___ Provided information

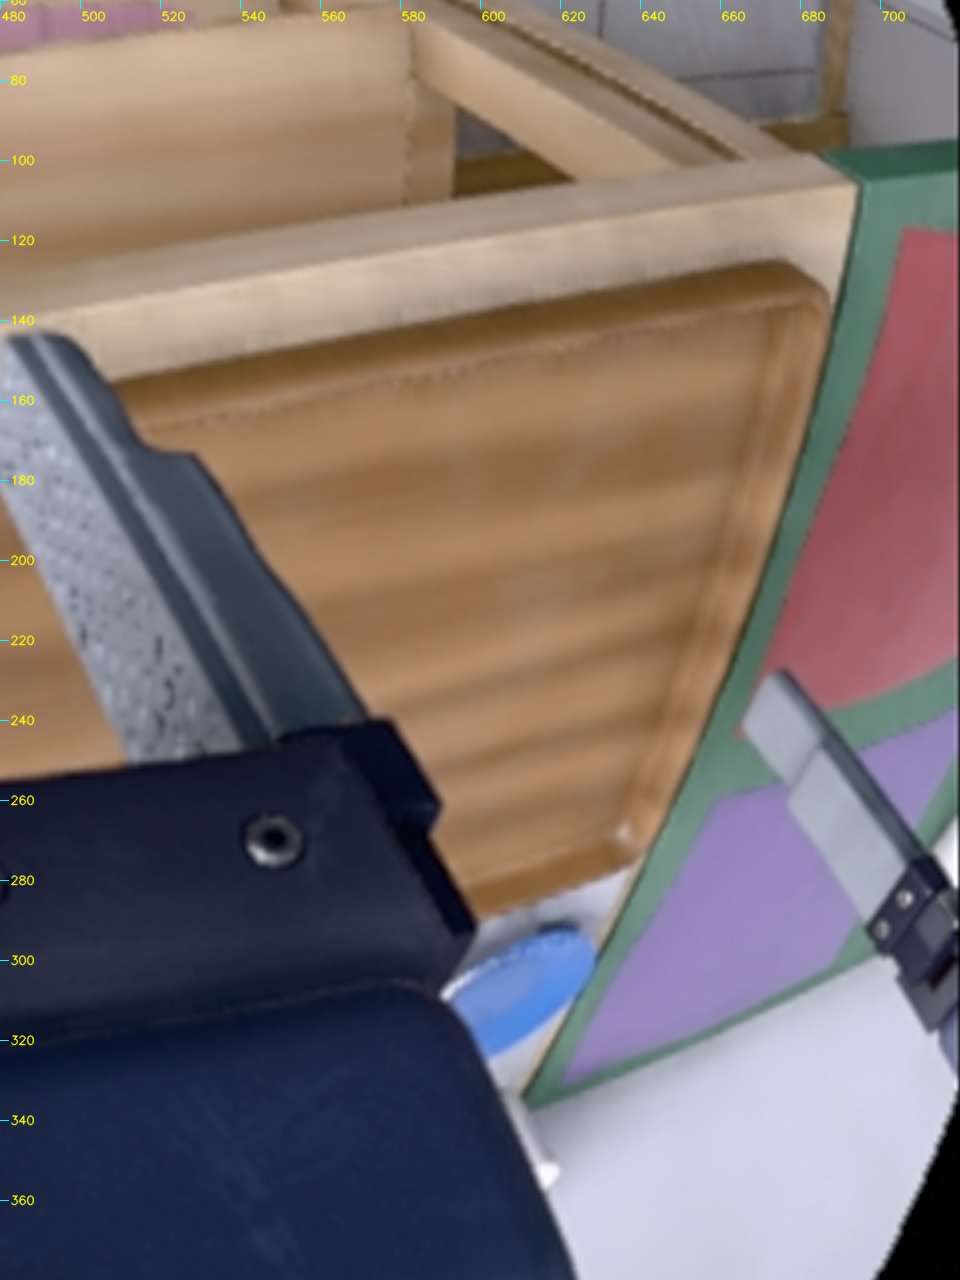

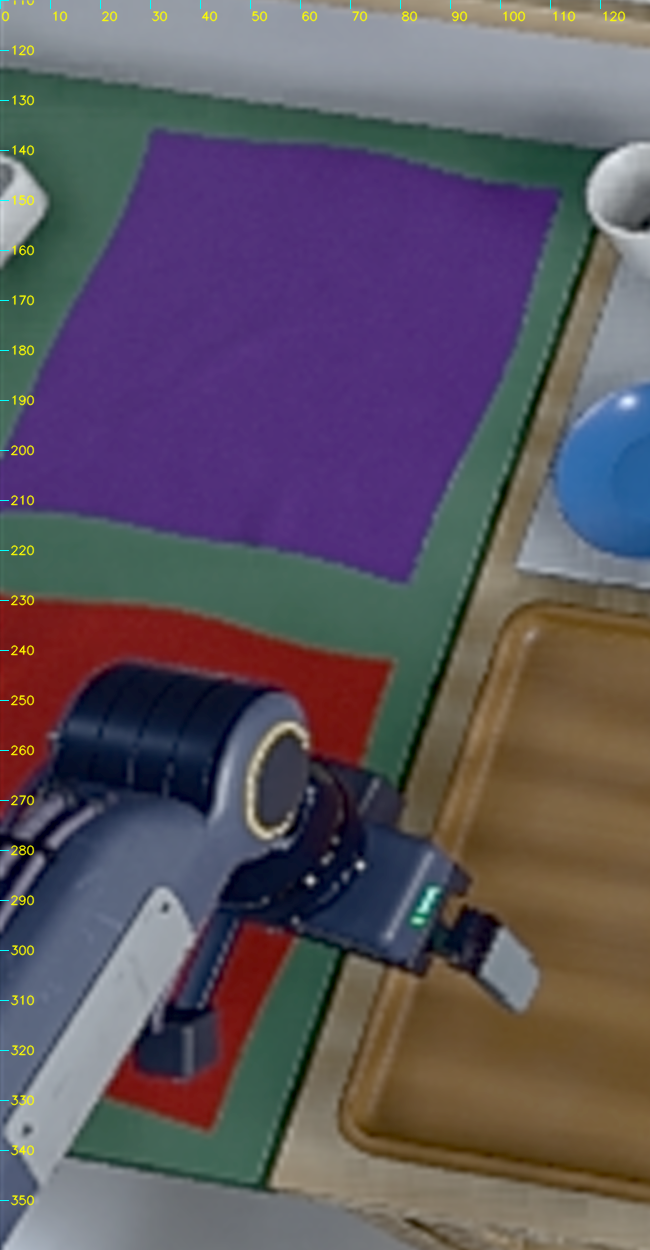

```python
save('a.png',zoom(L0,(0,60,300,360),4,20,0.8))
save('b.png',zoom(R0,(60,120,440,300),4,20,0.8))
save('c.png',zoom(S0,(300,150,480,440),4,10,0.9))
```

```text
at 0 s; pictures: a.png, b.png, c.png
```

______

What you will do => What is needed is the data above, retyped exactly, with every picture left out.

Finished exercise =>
```python
save('a.png',zoom(L0,(0,60,300,360),4,20,0.8))
save('b.png',zoom(R0,(60,120,440,300),4,20,0.8))
save('c.png',zoom(S0,(300,150,480,440),4,10,0.9))
```

```text
at 0 s; pictures: a.png, b.png, c.png
```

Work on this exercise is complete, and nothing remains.